Broadly speaking, their flowers can be described as single or double, cup shaped, bowl shaped or goblet shaped, fringed, parrot, or lily flowered, long, slender or star shaped. So quite a variety there. And I think we need to look at the catalogues and decide what you love and then look at how early they come into flower or how late they come into flowers. You can cross the whole spring by having a different lot of varieties and also look at the length of the stem. So the early varieties can be quite short-stemmed, which doesn't help you if you're really picking them as a cut flower. So just watch that. It is nice to have earlies but be aware they might be quite short in the stem. So, some of my personal favourites. I was going out there this morning. I was looking around and I thought, what are my top 10 favourites here and this one was pretty difficult. So I'll give it a go. 

Poco loco. I mean if you've got a name like that, that's pretty impressive, isn't it? I wish I had a name like Poco Loco. It's a kind of pinky apricot tulip that I mean it massively opens up during the day and then closes at night. Yeah, definitely add Poco Loco to your collection. 

Apricot parrot. This one's award winning and lots of people have apricot parrots. Its giant blooms feature apricot petals with a kind of, what's the best way, feathery look. They’ve sort of got wavy fringed edges really unusual the apricot parrot and I recommend you add that to your collection. And perhaps my favourite. Am I allowed to have a favourite? It’s like having a favourite child isn't it? But I will go for this one. Green star. This is really like a designer tulip. It looks like a star, it's scented pure white petals and then you get green as well. It's got strong thin stems. It grows quite tall, about forty centimetres; so great in all arrangements, and it flowers mid to late April. We've actually got it in our tunnel, growing in our polytunnel as well as outside. And then in our polytunnel, it came in late March and outside it's flowering now. So Green Star is definitely one of my favourites. 

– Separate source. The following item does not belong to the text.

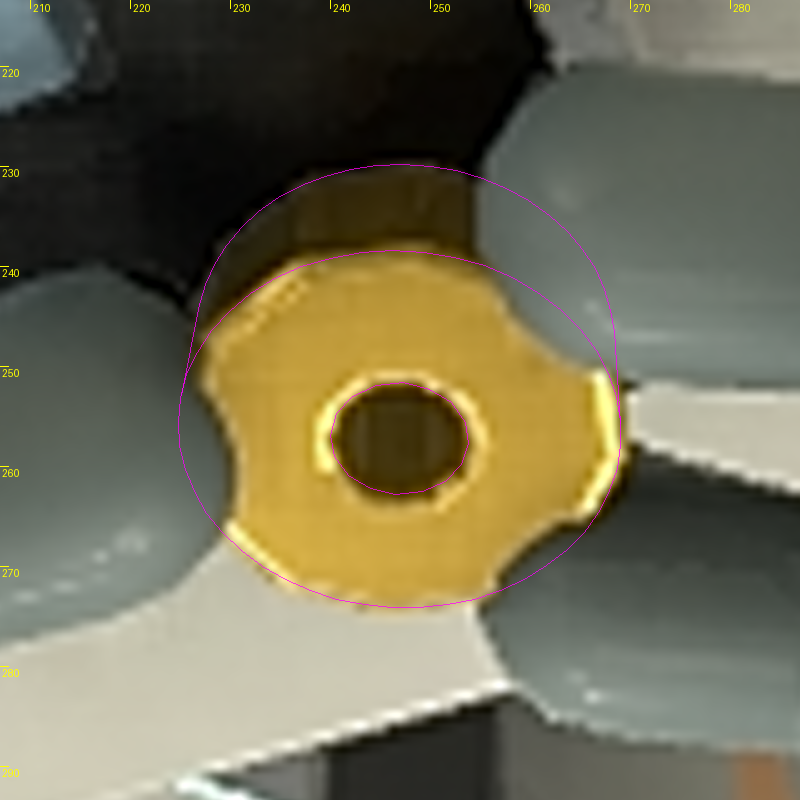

Next one is Orange Emperor. It’s an early tulip, so that's if you want to get early flowers. It’s a deep orange tinged with green, and it's got a sort of light scent to it. Not huge, but a little scent to it. 

This one, I may have to spell it. A-N-T-R-A-C-I-E-T. This one's deep red bowl buds, so it's not very useful in terms of if you're a wedding florist, but it's great in bouquets. Great in arrangements. It's got large double flowers, so sort of a velvety plum colour. I wouldn't say it would think red, I'd say it was more plum pink, but have a look at that one. 

Next one, Chato. This is a sort of fun one. It's a bright pink, frilly double tulip. It's like looks a bit like a peony. I would never have said this one was a tulip. So I recommend that one.

Next one, Temple’s Favourite. I love this one because it's really cool. It's a tall, elegant tulip with rosy orange petals. Got a little bit of yellow at the base, but it's very tall and quite interesting. So that's why it made my favourite list. 

Black hero. This one made the list because it's unusual. It has a rich maroon black double flowers that open into frilly little bowls. So again, quite unusual. Here at Field Gate Flowers, we try to grow really unusual varieties because we think you can't compete or would want to wear the yellow and red imported ones at the supermarket checkouts. So try and be a little bit different in your selection. 

Um, number nine is Apricot Pride. Or this is a powder blush colour sort of a peachy great for weddings great and floristry arrangements, has a sort of romantic elegant feel to it. So Apricot Pride gets on the last. 

And the last one is Sweet Impression. This is the salmon and deep pink flower. It's got lovely leaves, like really succulent green leaves with sort of cream edges. So it's really different. It's tall. So it's another tall variety. And honestly, that would probably be very high up on my recommendations. So that's everything about tulips. We will do another podcast on growing and planting and looking after them and all those things. But today was just a quick overview of tulips and our recommended favourites. So I would recommend you get those catalogues now and just yeah, coffee table books. Just have a play. Take care.